Tenuous relationship between the Southern Regional Council and the Kennedy Administration
Dunbar again emphasizes how the situation in Albany, Georgia, in the early 1960s sparked a change in how the Southern Regional Council understood its role in the civil rights movement. Elaborating on why he believed the Justice Department did not do more to help the civil rights activists at this important juncture, Dunbar explains how John F. Kennedy's main concern was with foreign policy and maintaining friendly relationships with (white) Southern congressmen. Growing awareness that the administration had only a limited commitment to supporting civil rights prompted the SRC to adopt as their primary objective the effort to help African American-led political organizations.
Citing this Excerpt
Oral History Interview with Leslie W. Dunbar, December 18, 1978. Interview G-0075. Southern Oral History Program Collection (#4007) in the Southern Oral History Program Collection, Southern Historical Collection, Wilson Library, University of North Carolina at Chapel Hill.
Full Text of the Excerpt
I think after Albany, though, I continued to see SRC as playing this
mind-changing role. And I continued to see SRC as playing a role
supportive of other people's leadership, but the other people were no
longer the Administration, the other people were the blacks. I think
that, fairly consistently after Albany, anything we did at SRC was
predicated on the conviction that the leadership here was black, and
that our role was to be supportive of their leadership, but somewhat
independent of it, in the sense that we could be critical, and also in
the sense that we could sometimes help avoid mistakes. I don't know
whether we did that or not, but we tried. From the time we set up the
Voter Education Project, it seemed very clear to me that the Southern
Regional Council's main role, during the tough days of the early
sixties, was to help the black organizations, specifically through VEP,
but in other ways too. I remember making my report at the annual
meeting, maybe in 1961, and saying-we'd just set up the Voter
Education Project-and I said, "This has to be a case
where the tail does wag the dog." I meant that, too.
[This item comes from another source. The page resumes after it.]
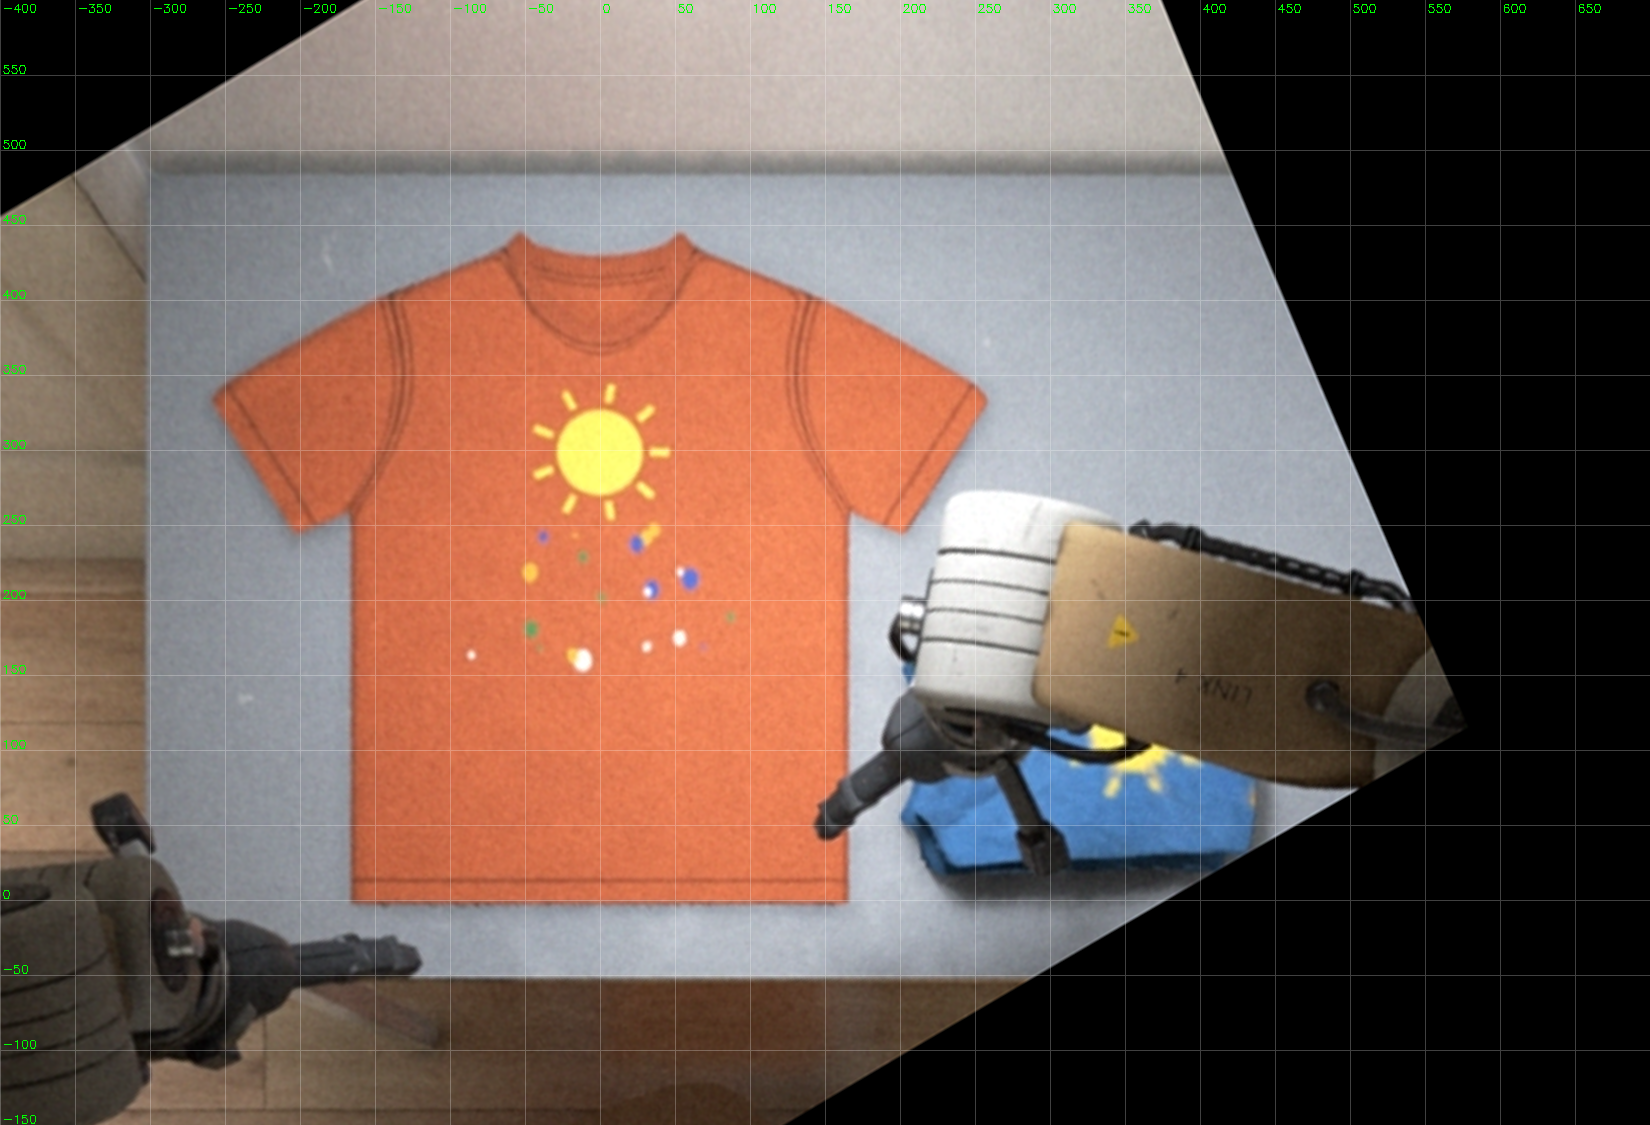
I don't
think we ever did anything after that that I could see would have an
adverse influence on VEP.
- JACQUELYN HALL:
-
What's your sense of why the Justice Department acted as it did in
Albany? Why wouldn't they be more aggressive, and use the powers that
they had?
- LESLIE W. DUNBAR:
-
I think there were a lot of reasons for that. To begin with, John and
Robert Kennedy had a very cautious. . . . At that time, I don't think
they had any personal commitment to civil rights. I'm not sure that John
Kennedy ever acquired one. He may have. I think that Robert Kennedy
probably did. They did not in 1961 and '62. They also had an
exaggerated estimation about the reservoirs of
responsibility or good will among white southerners. Keep in mind that
Griffin Bell was John Kennedy's campaign manager in Georgia in 1960. The
closest friend of the Kennedys in Georgia, and maybe in the whole South,
was Bobby Troutman, in Atlanta. I had a peculiar relationship with that
scoundrel. Bobby Troutman was a friend of the Kennedy family's. Keep in
mind too, that John Kennedy had a personal friendship with Senator
George Smathers, one of the rascals of American politics. He and John
Kennedy were personally close. Thirdly, I think, Kennedy, coming out of
the Senate, had a strong sense about the potency of these people who ran
the Congress of the United States. He had these notions of what you had
to do to get along with them. He came into office on a platform of
narrowing the missile gap, and doing more about Castro, and going
wherever freedom calls us, and other such things as that. Those were the
main things in his mind, and the getting along relationships with
southern Congressmen meant a lot to him, as I guess they have to mean to
any President.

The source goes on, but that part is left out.